TITLE:
Structural Asset-Price Dynamics from Income Concentration: A Concave-Consumption Framework with Endogenous Financialization
AUTHORS:
H. U. Choi
KEYWORDS:
Income Distribution, Concave Consumption, Financialization, Savings Glut, Asset Price Dynamics, Inequality
JOURNAL NAME:
Theoretical Economics Letters,
Vol.16 No.1,
January
22,
2026
ABSTRACT: This paper develops a structural mechanism through which income concentration generates upward pressure on asset prices while simultaneously weakening aggregate consumption. The framework relies on three minimal assumptions: 1) consumption is concave in income, 2) real investment has a finite absorption capacity, and 3) financial assets are predominantly held by the top income group.

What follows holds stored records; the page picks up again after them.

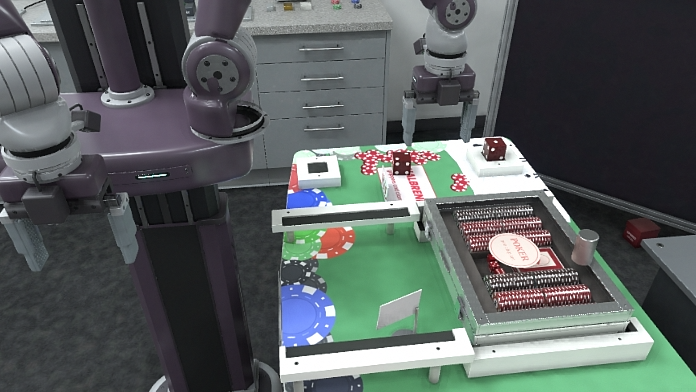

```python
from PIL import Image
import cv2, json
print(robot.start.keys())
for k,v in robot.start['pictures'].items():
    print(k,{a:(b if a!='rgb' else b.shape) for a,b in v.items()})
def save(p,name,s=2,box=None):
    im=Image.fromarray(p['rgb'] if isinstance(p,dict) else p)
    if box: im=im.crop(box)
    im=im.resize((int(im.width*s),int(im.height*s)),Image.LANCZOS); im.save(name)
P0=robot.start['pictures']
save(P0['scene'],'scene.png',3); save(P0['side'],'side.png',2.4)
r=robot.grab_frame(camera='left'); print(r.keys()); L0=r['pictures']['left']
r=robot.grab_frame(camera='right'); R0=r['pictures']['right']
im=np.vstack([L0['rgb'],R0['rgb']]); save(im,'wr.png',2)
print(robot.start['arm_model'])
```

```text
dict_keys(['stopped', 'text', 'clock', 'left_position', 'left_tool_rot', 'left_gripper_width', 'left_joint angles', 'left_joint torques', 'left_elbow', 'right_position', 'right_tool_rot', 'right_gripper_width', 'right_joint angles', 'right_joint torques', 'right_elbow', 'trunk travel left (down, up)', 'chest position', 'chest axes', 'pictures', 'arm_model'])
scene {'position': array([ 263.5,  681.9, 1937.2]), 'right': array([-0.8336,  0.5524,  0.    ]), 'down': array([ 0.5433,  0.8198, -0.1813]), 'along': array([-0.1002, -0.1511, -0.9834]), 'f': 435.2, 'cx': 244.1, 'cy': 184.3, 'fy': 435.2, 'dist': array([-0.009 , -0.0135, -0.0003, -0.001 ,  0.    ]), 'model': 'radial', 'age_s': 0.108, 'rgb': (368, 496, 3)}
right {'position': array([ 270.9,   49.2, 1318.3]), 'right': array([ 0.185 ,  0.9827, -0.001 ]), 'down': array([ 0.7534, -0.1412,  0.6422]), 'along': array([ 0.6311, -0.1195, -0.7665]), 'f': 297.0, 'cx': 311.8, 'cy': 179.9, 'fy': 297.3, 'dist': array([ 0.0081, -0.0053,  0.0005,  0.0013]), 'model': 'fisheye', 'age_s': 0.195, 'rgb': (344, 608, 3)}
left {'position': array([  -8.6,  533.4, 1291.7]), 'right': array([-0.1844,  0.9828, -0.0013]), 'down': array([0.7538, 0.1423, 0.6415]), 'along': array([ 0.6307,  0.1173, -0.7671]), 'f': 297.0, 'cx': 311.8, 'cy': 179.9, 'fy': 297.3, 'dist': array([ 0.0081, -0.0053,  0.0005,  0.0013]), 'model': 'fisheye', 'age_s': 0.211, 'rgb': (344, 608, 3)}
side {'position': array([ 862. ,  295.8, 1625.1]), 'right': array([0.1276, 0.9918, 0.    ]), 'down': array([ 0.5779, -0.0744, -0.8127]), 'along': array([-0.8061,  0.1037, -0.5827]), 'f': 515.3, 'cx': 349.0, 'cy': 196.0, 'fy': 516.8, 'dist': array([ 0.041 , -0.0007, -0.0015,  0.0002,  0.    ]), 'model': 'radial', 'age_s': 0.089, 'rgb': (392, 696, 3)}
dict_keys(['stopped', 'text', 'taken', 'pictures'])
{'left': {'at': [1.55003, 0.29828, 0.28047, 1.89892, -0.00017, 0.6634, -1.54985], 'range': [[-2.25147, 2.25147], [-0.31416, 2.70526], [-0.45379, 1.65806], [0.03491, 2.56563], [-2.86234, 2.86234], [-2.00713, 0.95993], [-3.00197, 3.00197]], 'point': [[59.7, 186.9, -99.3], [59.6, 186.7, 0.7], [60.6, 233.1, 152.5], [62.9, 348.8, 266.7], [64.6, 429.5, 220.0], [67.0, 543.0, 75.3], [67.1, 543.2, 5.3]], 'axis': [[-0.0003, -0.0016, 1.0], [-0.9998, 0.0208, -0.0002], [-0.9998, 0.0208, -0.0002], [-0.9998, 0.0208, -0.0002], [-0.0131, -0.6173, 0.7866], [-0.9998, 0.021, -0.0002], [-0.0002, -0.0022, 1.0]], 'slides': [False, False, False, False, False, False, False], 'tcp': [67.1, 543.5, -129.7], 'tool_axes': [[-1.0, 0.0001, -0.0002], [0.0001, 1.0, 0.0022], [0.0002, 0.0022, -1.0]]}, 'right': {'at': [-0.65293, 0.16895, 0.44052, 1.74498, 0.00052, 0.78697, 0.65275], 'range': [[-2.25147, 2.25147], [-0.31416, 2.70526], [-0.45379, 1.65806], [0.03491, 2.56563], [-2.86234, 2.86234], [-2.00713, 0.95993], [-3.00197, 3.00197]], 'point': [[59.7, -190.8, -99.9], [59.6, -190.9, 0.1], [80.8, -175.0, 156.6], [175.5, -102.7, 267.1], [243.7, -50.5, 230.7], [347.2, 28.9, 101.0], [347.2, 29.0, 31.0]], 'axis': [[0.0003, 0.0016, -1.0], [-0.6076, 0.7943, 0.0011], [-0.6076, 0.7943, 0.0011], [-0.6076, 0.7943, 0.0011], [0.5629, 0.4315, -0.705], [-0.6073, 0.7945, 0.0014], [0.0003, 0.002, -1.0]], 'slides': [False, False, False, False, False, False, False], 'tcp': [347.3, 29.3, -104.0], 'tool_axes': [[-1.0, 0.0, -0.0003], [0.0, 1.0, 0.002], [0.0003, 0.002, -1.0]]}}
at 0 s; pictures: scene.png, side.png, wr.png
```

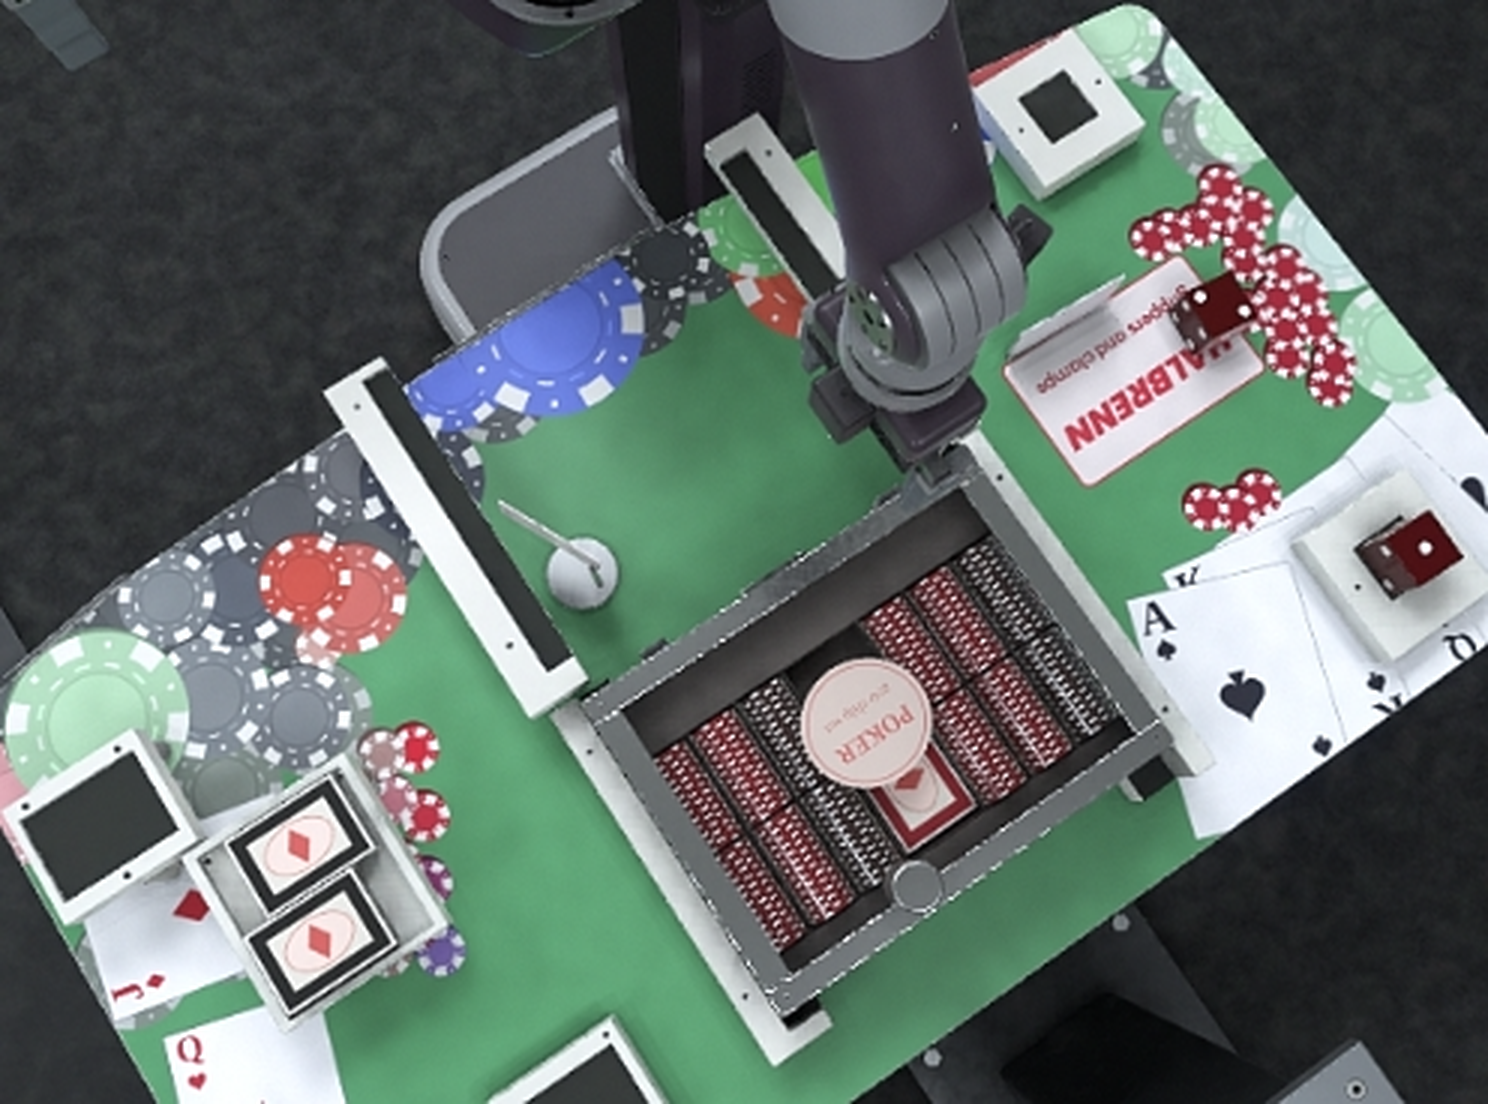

When income shifts toward the top, aggregate consumption declines and aggregate savings rise due to declining marginal propensities to consume. The model distinguishes two structural regimes. In Regime I, aggregate savings remain below real-investment absorption capacity, so income concentration affects consumption but does not generate asset-price pressure. In Regime II, savings exceed this capacity, and excess savings are diverted into financial assets with inelastic short-run supply, raising asset prices despite weakening aggregate demand. Because asset ownership is concentrated, valuation gains feed back into the income distribution, reinforcing income concentration through a recurring structural loop. The framework abstracts from credit frictions, expectations, and crisis dynamics, isolating a recurring single-period mechanism that may operate repeatedly across periods. It provides a distributional explanation for asset-price inflation occurring alongside subdued consumption, characterizing asset-price inflation episodes without relying on speculative behavior as a necessary driver. The mechanism is particularly relevant for contemporary economies in which income concentration is reinforced by closed-loop revenue structures and high savings at the top, including those observed in AI-intensive production ecosystems.